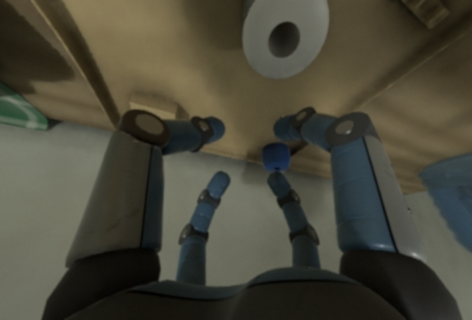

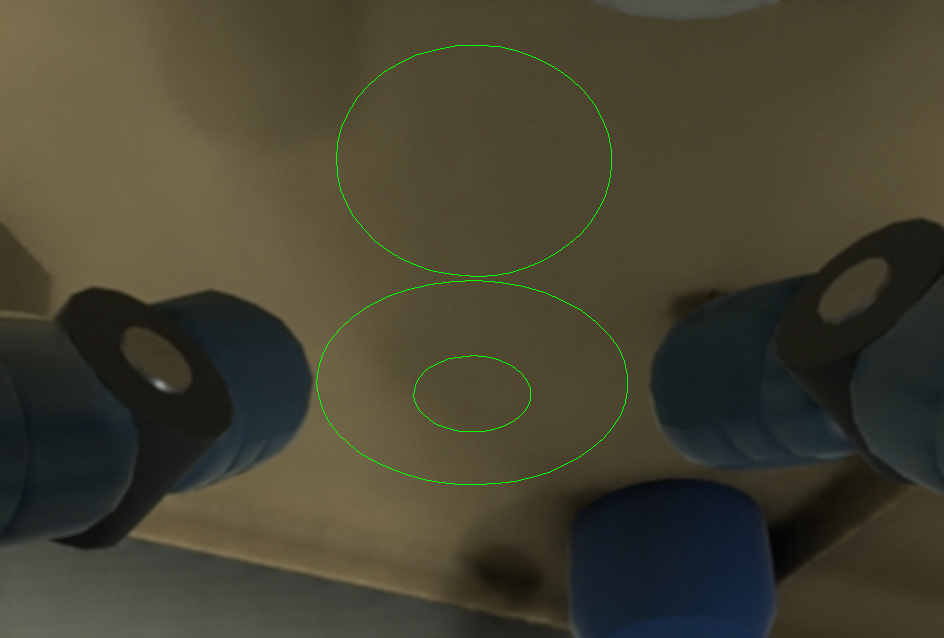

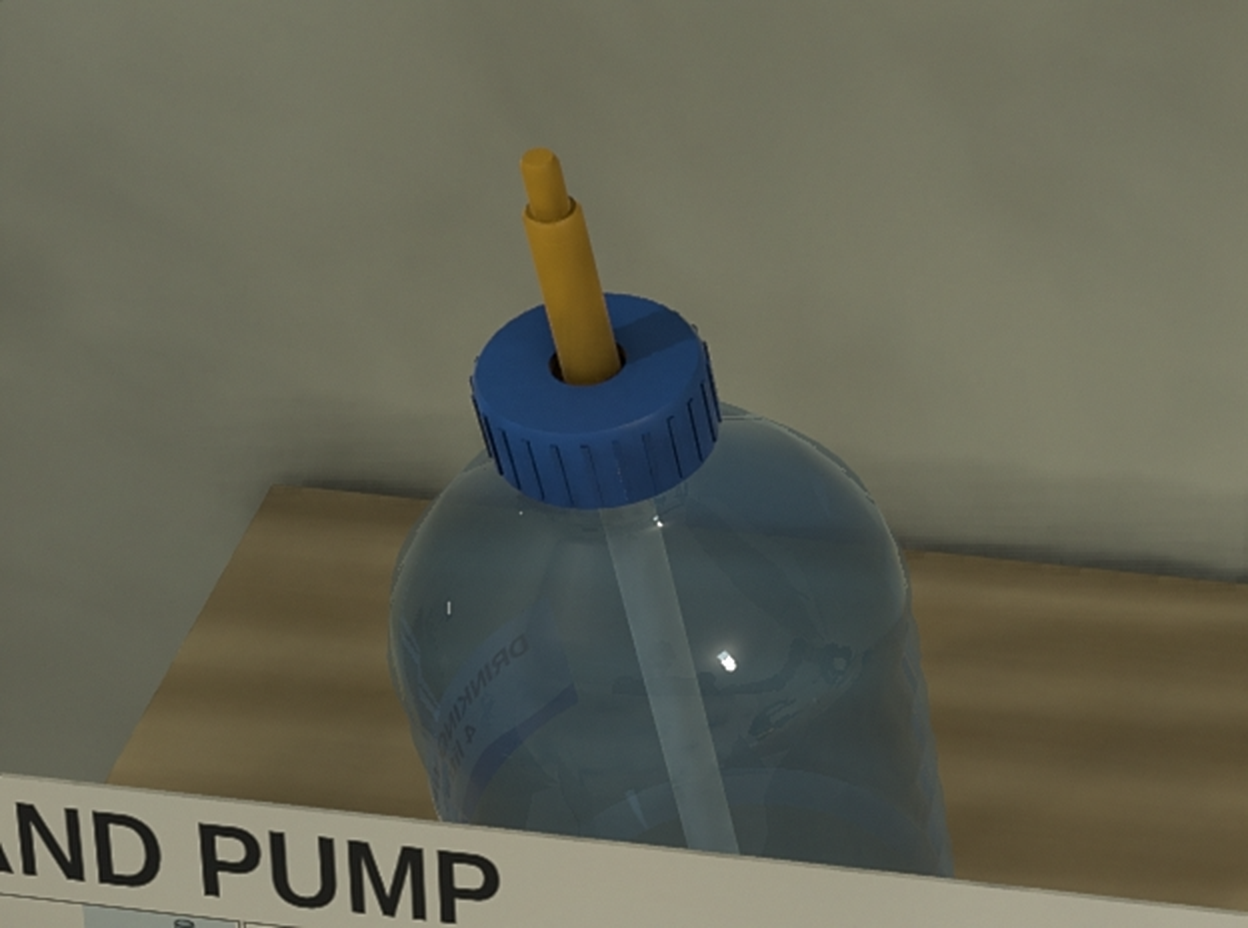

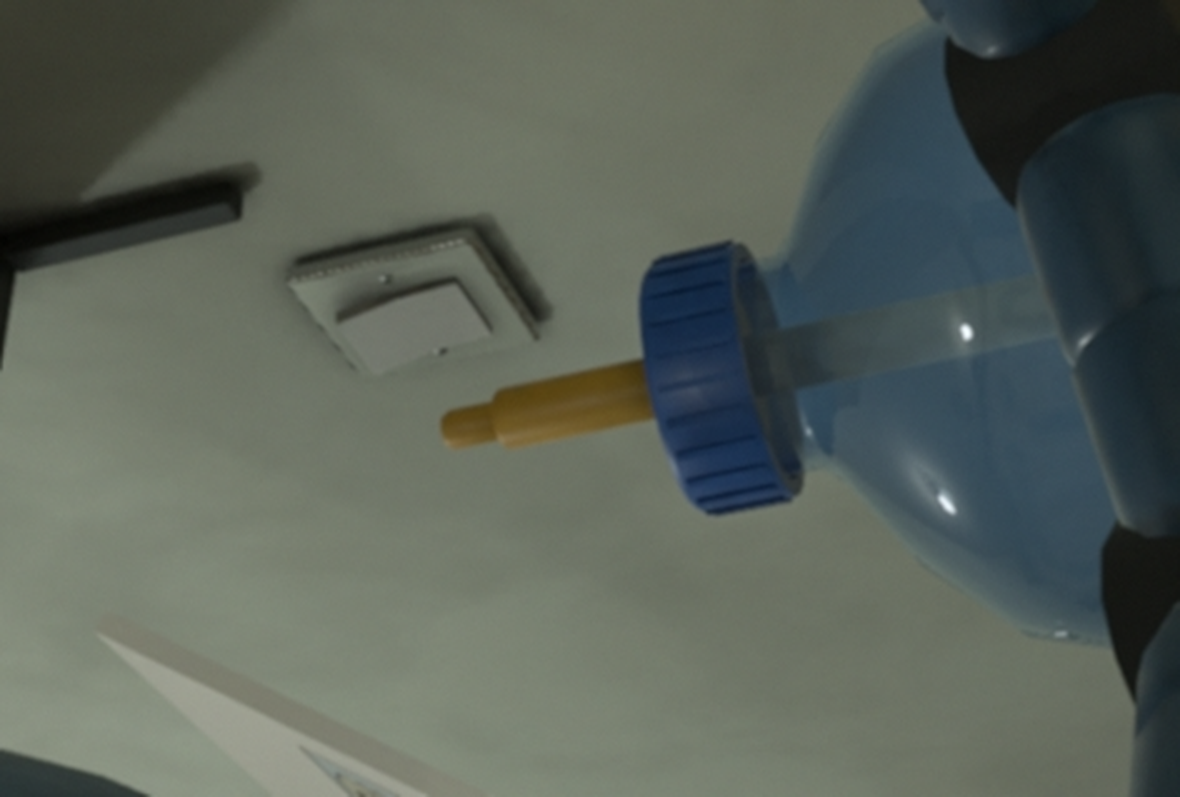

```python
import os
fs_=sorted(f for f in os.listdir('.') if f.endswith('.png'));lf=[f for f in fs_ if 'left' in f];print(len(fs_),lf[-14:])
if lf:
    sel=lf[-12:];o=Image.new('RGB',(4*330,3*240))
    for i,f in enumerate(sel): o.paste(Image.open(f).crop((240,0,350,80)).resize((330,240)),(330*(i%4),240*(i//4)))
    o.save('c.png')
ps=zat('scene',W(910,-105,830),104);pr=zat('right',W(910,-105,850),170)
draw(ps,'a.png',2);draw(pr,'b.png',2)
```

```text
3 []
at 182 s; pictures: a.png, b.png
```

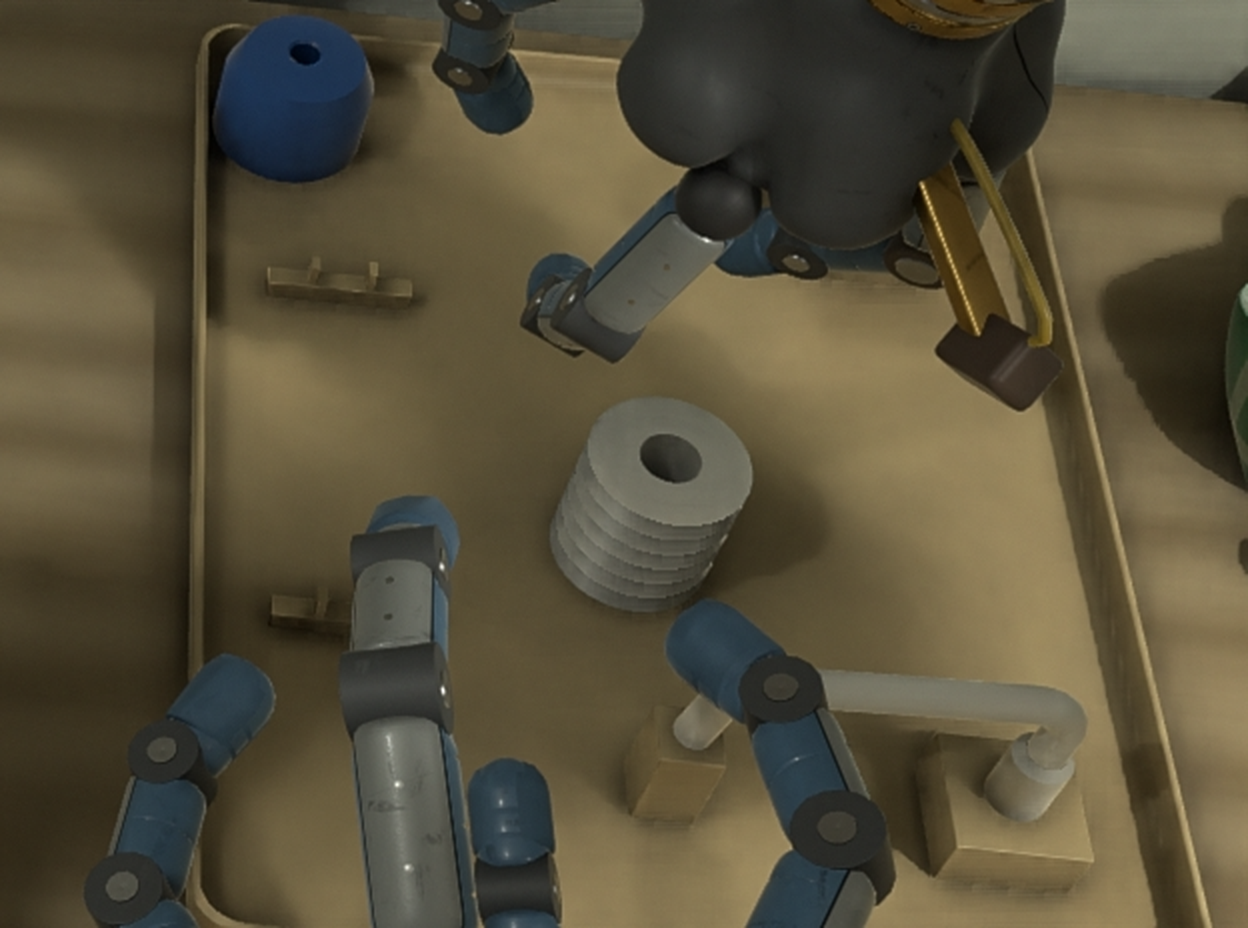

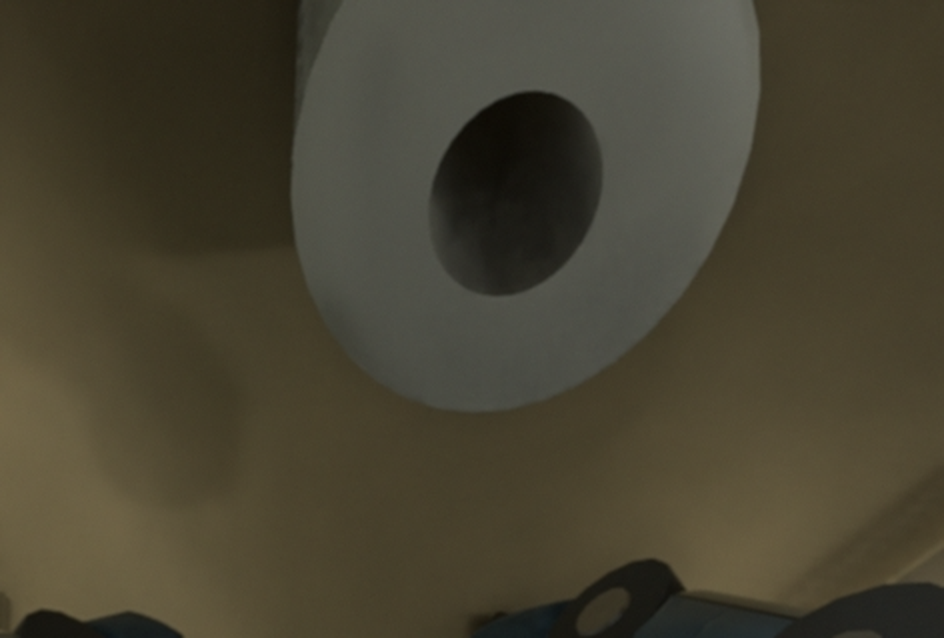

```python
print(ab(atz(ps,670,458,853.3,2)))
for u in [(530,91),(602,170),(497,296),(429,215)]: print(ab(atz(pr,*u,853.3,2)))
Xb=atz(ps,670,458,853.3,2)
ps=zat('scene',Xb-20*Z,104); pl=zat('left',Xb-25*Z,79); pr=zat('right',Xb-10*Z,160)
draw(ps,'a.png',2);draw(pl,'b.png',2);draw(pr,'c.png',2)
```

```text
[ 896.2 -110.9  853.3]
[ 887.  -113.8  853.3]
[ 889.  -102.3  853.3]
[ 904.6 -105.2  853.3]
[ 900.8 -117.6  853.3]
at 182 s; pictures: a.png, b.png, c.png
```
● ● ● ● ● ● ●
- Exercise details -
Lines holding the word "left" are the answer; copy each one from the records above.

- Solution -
fs_=sorted(f for f in os.listdir('.') if f.endswith('.png'));lf=[f for f in fs_ if 'left' in f];print(len(fs_),lf[-14:])
ps=zat('scene',Xb-20*Z,104); pl=zat('left',Xb-25*Z,79); pr=zat('right',Xb-10*Z,160)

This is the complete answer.